295 P. 782, 37 Ariz. 497, 1931 Ariz. LEXIS 288
CourtArizona Supreme Court
DecidedFebruary 10, 1931
DocketCivil No. 2941.
StatusPublished
Cited by3 cases

This text of 295 P. 782 (Barbara Development Corp. v. Jordan) is published on Counsel Stack Legal Research, covering Arizona Supreme Court primary law. Counsel Stack provides free access to over 12 million legal documents including statutes, case law, regulations, and constitutions.

Bluebook
Barbara Development Corp. v. Jordan, 295 P. 782, 37 Ariz. 497, 1931 Ariz. LEXIS 288 (Ark. 1931).

Opinion

LOCKWOOD, J.

T. H. Jordan, hereinafter called plaintiff, brought suit against Barbara Development Corporation, a corporation, and Barbara-Marshay Mines, Ltd., hereinafter called defendants, to recover certain sums alleged to have been due from defendants to plaintiff. The case was tried to the court, and judgment rendered in favor of plaintiff in the sum of $6,122.56, and from the judgment and the order overruling the motion for a new trial defendants have appealed.

There is but one assignment of error, which is that the evidence does not support the judgment. On an assignment of this nature we must construe every conflict in the evidence and every reásonable intendment to be drawn therefrom in favor of the judgment of the trial court. Korrick v. Robinson, 20 Ariz. 323, 180 Pac. 446; Kinney v. Neis, 14 Ariz. 318, 127 Pac. 719. With this rule to guide us we state the facts in the case as follows:

On the twenty-third day of August, 1927, plaintiff was president of the Zuni-Arizona Oil Company, which company had some 9,000 acres of land under lease.
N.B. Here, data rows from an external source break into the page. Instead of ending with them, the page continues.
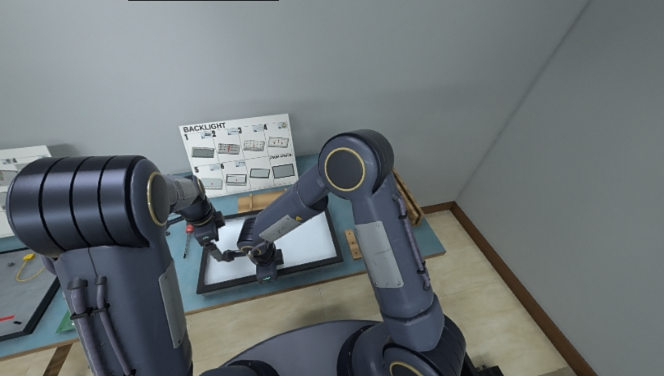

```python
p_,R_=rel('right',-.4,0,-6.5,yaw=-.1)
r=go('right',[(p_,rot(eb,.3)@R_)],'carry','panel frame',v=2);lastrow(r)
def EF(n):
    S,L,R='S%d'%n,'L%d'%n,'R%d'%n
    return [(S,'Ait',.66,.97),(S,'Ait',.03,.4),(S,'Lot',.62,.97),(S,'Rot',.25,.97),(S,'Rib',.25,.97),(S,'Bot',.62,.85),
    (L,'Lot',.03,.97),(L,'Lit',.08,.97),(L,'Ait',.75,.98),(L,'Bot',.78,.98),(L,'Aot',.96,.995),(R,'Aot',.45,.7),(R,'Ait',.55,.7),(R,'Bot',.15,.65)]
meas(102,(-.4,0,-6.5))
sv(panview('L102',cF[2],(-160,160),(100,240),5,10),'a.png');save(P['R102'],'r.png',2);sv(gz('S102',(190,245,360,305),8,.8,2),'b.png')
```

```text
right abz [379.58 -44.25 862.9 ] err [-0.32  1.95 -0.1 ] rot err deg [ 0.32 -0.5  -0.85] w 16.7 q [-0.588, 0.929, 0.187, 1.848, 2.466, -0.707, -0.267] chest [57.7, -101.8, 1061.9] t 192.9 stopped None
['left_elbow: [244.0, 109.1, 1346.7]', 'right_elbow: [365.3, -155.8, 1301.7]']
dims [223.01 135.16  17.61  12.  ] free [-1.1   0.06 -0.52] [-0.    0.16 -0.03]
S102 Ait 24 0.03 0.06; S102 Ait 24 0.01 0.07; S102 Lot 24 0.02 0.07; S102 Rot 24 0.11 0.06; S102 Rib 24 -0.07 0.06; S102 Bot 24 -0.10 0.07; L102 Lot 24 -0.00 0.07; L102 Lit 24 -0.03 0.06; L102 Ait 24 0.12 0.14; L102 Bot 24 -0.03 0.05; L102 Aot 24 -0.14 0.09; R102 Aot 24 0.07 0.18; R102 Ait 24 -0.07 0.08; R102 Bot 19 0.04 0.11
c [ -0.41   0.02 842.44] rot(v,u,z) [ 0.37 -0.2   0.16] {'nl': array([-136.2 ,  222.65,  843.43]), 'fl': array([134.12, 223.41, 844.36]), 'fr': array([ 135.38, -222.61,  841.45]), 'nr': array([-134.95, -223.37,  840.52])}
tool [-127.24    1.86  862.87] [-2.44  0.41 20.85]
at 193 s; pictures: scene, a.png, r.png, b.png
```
On this date he signed a contract with the Barbara Development Corporation, by the terms of which the corporation was to finance the drilling of certain wells on the property of the oil company, plaintiff being retained as field manager for the corporation. After the contract was entered into, one John Gfoetz, who was then representing the corporation, inquired of plaintiff as to the customary salary for the manager of an oil company, and was informed that it was from $350 to $400 per month. No further dis *500 cussion was ever had as to salary. Thereafter plaintiff entered upon his duties as such manager, and operations were carried on in a more or less desultory manner in pursuance of the agreement, from the twenty-fourth day of August, 1927, till the thirty-first day of March, 1928, after which time all work on the contract stopped.
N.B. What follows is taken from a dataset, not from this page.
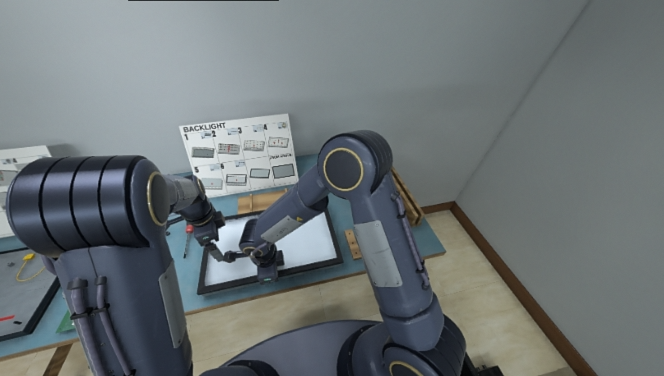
During this period plaintiff had contracted a number of bills on behalf of the corporation. In the latter part of March he sent the corporation an itemized statement of the amount he claimed was then due from them on account of his salary and bills that he had contracted in the course of the work, amounting all told to $5,824.29, the statement covering all bills for supplies and labor up to March 31, 1928. Some correspondence was had between the general manager of the corporation, Albert de Beaulieu, and plaintiff in regard to the amount of indebtedness, and plaintiff finally wrote the former on April 28, 1928, as follows:

“During the recent visit to this city of Mr. Konselman and Mr. Russell, the Zuni-Arizona Corporation agreed to assume one-half of the Swassing, Morrison and my labor account, PROVIDING that immediate relief were forthcoming from the Barbara Development Corporation.
“If such relief is not to materialize, and is not an incentive toward the immediate payment of all outstanding bills, then the Zuni-Arizona Company feels no longer bound by this agreement, but that entire amount must be paid by the Barbara Development Corporation, who in reality are responsible for the incurring of every dollar of that expense.”

On May 4th de Beaulieu replied:

“We are enclosing herewith our check for $500.00 in accordance with our recent agreement.”
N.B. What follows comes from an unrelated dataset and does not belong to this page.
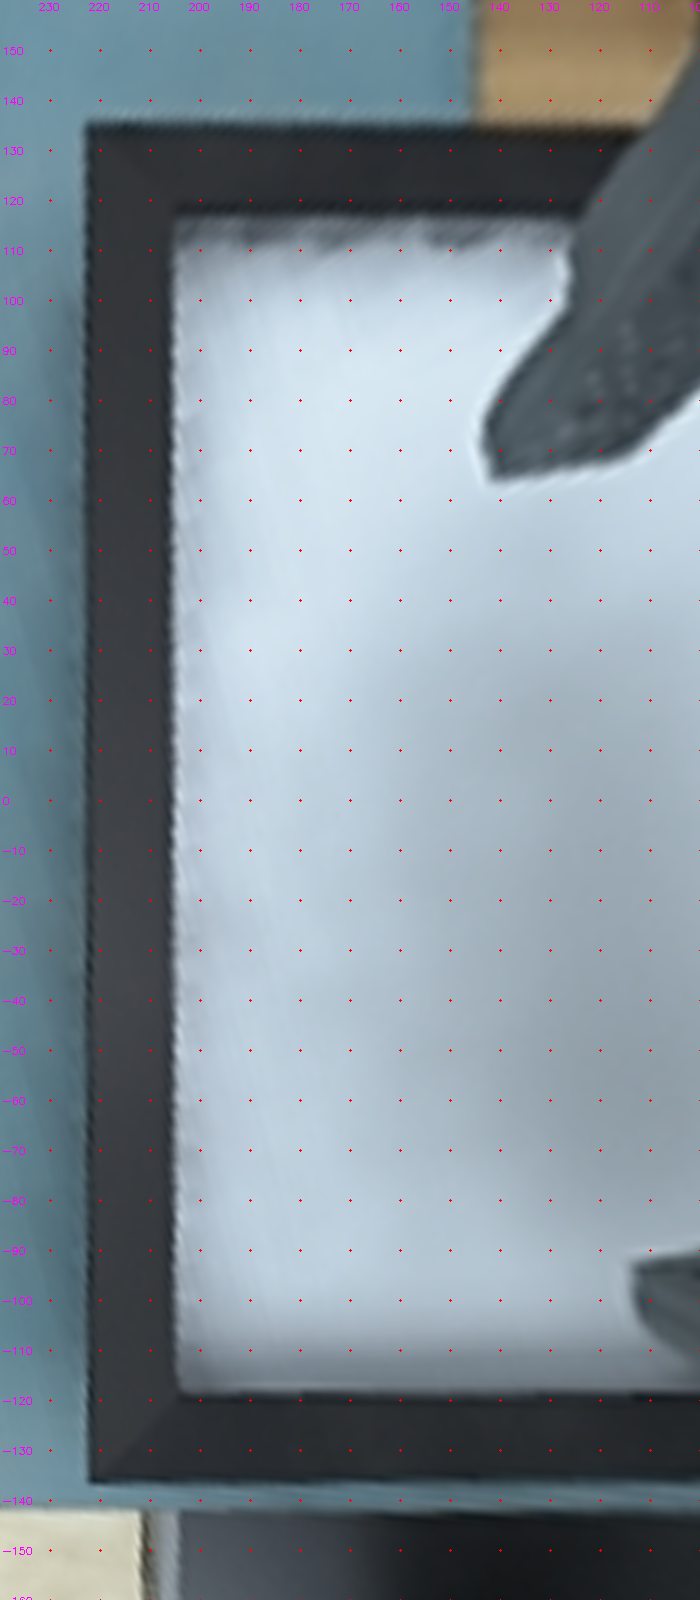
Prom that time on de Beaulieu sent plaintiff checks for small amounts at infrequent intervals, and letters *501 apologizing for the delay in payment more frequently. During all this time plaintiff was urging hy every means in his power that the corporation finish its payments and reiterating that the offer of compromise of the account was made only on the basis of a prompt settlement, insisting that if the settlement was not made promptly the compromise offer would not be continued.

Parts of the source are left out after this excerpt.